We've had our first few days of on-ice practice now. It's really fast paced, a lot faster than what I'm used to in practices. It has been a little hard to get a hang of all the drills so far because they're new to me, but I think I will catch on pretty fast. For me, it's all about getting used to the speed of play. I need to pass better and move my feet all the time to stay with the other players. i have been playing very tentatively because I'm nervous. But I'm starting to get less nervous and more comfortable, and I'm starting to play better, but I know I still have a lot of work left to do to make the team. Before practice today, Coach asked us how many of us are here. There are 32 of us left. Then, he said we still have to get down to 23 guys, so there are a lot of cuts to come. I think that comment really hit home for me. I need to show the coaches that I want to make the team and that I can help the team. Today, I practiced much better than yesterday, but I still need to concentrate and try to make smart plays every time I'm on the ice. I know I have the ability to make the team, but I need to show the coaches. I don't want to be one of the players cut.

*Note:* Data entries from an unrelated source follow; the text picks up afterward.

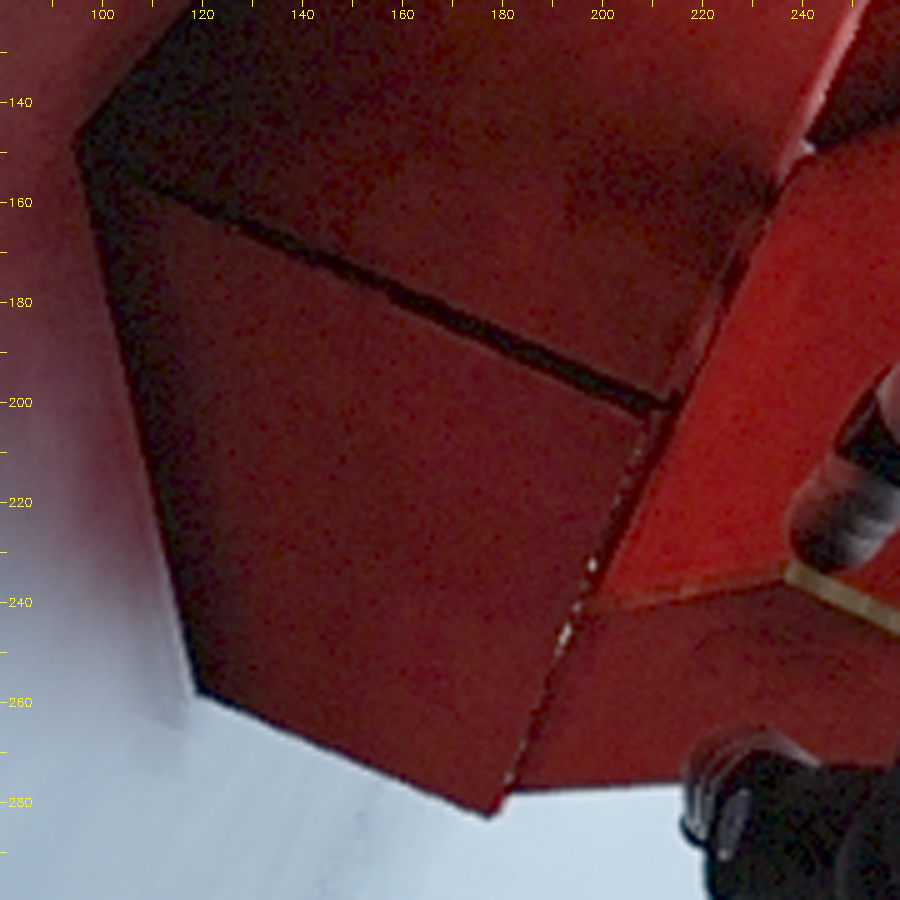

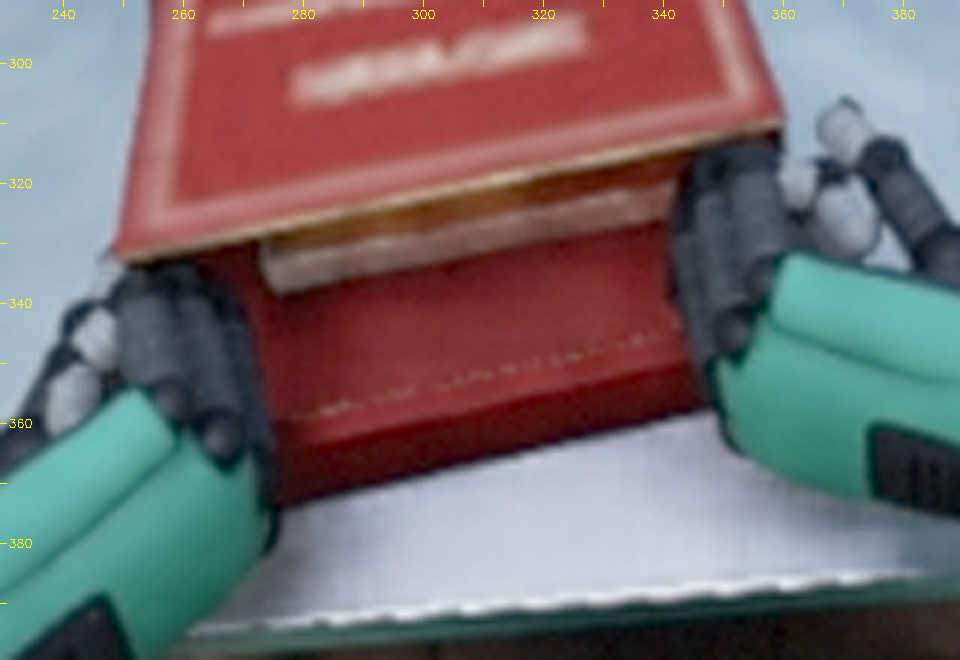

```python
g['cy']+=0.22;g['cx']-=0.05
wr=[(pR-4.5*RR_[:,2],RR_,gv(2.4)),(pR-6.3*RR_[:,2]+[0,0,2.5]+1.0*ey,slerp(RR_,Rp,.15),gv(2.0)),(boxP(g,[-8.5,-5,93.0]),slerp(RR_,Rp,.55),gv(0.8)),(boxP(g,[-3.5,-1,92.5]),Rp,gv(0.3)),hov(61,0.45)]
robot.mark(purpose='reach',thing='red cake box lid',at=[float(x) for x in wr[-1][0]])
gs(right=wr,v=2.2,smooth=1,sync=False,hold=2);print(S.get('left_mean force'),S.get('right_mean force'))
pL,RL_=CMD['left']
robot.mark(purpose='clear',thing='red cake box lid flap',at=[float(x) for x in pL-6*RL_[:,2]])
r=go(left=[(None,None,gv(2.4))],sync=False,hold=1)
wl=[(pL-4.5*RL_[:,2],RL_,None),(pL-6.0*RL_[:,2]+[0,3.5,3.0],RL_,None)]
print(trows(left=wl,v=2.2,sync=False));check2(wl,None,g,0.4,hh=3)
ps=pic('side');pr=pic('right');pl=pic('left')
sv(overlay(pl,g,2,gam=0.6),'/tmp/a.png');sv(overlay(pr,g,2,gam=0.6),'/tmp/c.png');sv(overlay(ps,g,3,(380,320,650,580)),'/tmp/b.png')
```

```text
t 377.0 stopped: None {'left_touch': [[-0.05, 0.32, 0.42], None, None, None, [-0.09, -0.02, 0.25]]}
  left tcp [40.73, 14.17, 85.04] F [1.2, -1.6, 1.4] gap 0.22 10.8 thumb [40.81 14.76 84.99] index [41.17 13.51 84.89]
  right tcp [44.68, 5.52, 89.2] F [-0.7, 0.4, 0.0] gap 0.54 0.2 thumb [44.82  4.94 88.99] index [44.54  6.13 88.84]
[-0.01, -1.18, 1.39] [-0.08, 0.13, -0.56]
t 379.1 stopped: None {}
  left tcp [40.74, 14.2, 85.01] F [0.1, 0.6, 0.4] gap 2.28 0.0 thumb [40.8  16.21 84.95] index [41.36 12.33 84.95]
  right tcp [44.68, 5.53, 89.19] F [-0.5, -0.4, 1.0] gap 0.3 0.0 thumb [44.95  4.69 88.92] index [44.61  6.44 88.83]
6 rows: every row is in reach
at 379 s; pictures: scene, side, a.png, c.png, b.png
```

Thursday, September 2, 2010

One More Day

I'm exhausted. I am still working my butt off, and I can't wait to get out on the ice. Hell Week is really hard, but I think we will see the benefits of it when we get back on the ice. Today was one of the hardest days, and tomorrow, we have a workout at 5:30 in the morning. It'll feel really good when it's over, and then we can start skating. Finally! I might have forgotten how to hold a hockey stick, but I think it will come back pretty quickly. For now, I'm gonna rest up for tomorrow. Can't wait for the weekend, though.